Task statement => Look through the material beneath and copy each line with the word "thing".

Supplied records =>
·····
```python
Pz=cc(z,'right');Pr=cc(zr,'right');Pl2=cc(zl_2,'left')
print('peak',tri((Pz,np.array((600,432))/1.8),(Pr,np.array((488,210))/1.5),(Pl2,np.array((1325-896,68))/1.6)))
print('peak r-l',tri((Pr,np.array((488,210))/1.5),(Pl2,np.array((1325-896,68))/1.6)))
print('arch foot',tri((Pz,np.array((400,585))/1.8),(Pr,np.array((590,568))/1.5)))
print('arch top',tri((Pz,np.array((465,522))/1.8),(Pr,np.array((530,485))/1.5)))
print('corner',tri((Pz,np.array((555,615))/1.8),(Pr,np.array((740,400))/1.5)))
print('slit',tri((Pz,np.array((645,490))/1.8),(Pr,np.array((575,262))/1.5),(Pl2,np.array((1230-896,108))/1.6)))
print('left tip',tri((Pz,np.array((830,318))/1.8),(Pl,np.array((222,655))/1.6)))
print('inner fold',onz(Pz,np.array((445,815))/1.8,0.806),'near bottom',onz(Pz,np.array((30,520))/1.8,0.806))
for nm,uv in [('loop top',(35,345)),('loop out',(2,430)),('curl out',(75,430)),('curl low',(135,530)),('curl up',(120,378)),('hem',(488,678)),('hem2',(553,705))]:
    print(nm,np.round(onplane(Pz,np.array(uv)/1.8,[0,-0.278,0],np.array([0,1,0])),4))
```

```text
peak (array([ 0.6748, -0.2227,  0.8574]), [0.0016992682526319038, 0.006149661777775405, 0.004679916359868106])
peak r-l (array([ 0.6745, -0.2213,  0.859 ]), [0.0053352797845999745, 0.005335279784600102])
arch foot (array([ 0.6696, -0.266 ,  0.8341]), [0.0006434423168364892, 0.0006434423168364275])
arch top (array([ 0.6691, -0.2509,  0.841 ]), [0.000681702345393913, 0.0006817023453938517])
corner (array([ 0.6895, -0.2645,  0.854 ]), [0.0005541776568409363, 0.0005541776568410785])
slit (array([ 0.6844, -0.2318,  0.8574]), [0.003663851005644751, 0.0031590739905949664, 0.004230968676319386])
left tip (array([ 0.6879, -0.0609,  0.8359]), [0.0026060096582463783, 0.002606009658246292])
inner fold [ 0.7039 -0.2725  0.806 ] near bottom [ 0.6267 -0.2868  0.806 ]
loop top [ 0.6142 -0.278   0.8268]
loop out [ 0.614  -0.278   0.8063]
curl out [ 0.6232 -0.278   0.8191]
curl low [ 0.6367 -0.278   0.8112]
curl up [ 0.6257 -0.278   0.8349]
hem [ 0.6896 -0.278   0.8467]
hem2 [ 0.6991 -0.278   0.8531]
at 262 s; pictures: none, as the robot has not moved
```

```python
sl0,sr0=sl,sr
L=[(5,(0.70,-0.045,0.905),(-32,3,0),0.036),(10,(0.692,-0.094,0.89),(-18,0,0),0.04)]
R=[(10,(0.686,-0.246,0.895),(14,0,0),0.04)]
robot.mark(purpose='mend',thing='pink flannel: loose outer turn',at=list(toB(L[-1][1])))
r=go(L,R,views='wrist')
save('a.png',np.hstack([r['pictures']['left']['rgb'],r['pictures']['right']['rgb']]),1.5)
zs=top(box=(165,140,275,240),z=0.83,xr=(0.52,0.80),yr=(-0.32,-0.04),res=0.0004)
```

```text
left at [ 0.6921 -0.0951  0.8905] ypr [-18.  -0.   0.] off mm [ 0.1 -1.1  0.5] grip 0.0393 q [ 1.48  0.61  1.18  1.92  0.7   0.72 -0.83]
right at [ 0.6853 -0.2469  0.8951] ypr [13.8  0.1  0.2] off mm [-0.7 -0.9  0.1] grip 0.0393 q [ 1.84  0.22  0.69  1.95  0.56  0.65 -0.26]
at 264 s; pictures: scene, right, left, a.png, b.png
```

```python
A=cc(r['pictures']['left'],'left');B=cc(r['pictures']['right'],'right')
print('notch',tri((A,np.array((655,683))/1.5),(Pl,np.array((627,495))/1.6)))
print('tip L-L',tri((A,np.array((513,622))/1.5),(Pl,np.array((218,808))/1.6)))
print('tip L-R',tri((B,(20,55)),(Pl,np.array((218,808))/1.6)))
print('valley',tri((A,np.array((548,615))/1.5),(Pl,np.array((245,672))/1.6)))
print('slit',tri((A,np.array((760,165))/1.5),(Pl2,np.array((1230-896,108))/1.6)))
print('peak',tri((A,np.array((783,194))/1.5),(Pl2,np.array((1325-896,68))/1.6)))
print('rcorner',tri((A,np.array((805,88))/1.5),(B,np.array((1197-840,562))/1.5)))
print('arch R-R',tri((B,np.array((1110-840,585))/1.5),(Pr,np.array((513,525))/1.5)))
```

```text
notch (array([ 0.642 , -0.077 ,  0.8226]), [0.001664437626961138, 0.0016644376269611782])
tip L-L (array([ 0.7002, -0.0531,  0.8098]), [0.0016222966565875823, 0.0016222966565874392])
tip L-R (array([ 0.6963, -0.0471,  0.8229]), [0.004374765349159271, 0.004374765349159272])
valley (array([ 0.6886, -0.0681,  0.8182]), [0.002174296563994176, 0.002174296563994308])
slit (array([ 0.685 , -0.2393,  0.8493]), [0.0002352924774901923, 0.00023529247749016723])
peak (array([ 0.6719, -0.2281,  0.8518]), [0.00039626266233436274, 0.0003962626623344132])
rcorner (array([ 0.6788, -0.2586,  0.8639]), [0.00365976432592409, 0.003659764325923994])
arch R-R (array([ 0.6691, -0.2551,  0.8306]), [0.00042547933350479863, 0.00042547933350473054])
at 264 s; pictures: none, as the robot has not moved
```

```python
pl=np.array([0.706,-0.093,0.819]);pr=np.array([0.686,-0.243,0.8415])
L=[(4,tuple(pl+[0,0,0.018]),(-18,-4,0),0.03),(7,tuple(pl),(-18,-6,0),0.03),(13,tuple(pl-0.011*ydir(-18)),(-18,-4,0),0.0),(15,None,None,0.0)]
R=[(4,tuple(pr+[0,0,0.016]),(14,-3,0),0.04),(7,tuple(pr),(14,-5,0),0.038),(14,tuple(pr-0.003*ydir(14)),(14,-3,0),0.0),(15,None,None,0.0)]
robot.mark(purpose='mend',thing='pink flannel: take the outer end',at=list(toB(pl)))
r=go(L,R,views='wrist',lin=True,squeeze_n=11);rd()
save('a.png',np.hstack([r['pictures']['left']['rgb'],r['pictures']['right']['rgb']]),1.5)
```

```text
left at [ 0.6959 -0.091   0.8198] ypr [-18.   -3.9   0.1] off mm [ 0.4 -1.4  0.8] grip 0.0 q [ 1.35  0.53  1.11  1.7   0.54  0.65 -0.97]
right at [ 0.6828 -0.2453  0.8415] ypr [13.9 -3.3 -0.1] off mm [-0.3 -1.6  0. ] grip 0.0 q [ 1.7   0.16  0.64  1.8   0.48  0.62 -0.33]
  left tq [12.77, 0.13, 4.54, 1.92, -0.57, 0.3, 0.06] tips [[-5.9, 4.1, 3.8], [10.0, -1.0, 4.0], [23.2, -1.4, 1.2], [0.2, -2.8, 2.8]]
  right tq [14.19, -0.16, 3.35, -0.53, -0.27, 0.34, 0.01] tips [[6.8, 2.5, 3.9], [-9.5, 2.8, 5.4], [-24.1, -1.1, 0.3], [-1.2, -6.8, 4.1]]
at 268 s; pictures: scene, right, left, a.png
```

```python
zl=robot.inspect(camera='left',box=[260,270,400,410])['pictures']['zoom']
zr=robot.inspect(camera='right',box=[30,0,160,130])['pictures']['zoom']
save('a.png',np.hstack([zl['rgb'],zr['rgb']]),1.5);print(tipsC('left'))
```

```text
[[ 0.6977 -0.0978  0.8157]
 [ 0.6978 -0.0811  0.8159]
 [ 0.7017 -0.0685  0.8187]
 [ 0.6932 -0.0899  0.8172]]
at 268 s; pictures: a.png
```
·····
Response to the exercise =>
robot.mark(purpose='mend',thing='pink flannel: loose outer turn',at=list(toB(L[-1][1])))
robot.mark(purpose='mend',thing='pink flannel: take the outer end',at=list(toB(pl)))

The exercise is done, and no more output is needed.